Estoy en una tienda del bazar de Isfahan con las puertas cerradas. Hace dos días que el bazar de Isfahán está cerrado. Es la primera vez que cierra desde la Revolución de Jomeini en 1979. Anteriormente cuando cerró el bazar de Teherán, el Shah tuvo que abandonar el país y se desencadenó la Revolución. Hoy, cuando he llegado a la Gran Plaza de Isfahan, la plaza Naqsh e Jahan, o como la llaman ahora Plaza del Emam, antes Plaza del Shah, todo estaba cerrado. He entrado en una tienda de amigos llamando a la puerta. Cuando me han abierto me dicen que quizá llega otra revolución. No sé si lo decían en serio o simplemente era una broma. Pero realmente ha llegado un momento en que todos están hartos de la situación actual. El desencadenante del cierre ha sido un impuesto del 3%, un IVA, que el Gobierno quiere imponer. Los comerciantes no lo aceptan. Ayer por la mañana paseé por el bazar y todas las persianas estaban bajadas. Hoy también. Hay un silencio especial y todo el mundo se toma la situación con calma, tomando te, y conversando sobre la situación. Dicen que en Mashad ha cerrado el bazar del oro, que en Tabriz también hacen huelga y que en Teherán empiezan a cerrar. Por supuesto ni la televisión iraní ni los periódicos dicen nada sobre el cierre. Sí que lo hacen las televisiones en persa que emiten desde Estados Unidos o Alemania.
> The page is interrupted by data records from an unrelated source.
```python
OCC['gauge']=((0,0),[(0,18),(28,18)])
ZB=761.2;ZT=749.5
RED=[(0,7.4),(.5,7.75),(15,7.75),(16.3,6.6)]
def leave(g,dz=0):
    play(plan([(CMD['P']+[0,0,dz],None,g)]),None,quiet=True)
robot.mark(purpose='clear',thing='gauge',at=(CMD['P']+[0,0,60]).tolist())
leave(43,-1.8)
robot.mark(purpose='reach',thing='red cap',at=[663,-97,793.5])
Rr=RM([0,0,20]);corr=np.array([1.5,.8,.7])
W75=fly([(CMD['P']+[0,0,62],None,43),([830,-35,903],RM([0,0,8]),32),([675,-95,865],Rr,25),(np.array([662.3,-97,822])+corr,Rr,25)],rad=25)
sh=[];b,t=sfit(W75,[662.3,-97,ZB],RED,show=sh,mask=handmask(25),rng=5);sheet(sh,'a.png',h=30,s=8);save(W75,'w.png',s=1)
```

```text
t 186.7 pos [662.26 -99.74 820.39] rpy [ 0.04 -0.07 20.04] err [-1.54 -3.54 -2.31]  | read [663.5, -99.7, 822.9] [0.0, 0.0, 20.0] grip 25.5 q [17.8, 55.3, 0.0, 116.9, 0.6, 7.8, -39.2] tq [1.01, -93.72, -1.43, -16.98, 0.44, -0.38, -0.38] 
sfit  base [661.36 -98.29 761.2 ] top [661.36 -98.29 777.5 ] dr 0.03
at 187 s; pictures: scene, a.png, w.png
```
En EEUU viven más de un millón de iraníes, muchos de ellos en California, y tienen sus propias cadenas de TV. En Irán la mayoría de casas tiene parabólica y todos miran estos canales.




Tengo problemas para actualizar este blog desde Irán. Cuando intento entrar en Blogger no puedo porque está censurado. Ya he encontrado, sin embargo, un amigo que me deja actualizarlo desde su ordenador puesto que tiene un “rompefiltros”. Este programa que todos los jóvenes tienen, se debe ir actualizando cada mes más o menos ya que el Gobierno lo localiza y lo inutiliza.

Son las tres de la tarde, la plaza de Isfahan está preciosa, el cielo luce un azul límpido, el aire está transparente, el sol dibuja las sombras con bordes perfectos, las cúpulas lucen espectaculares su color turquesa. Silencio de siesta. En un rincón, el Sr. Ali, reza. Me acababa de traer una fuente llena de fruta, su amabilidad me desarma.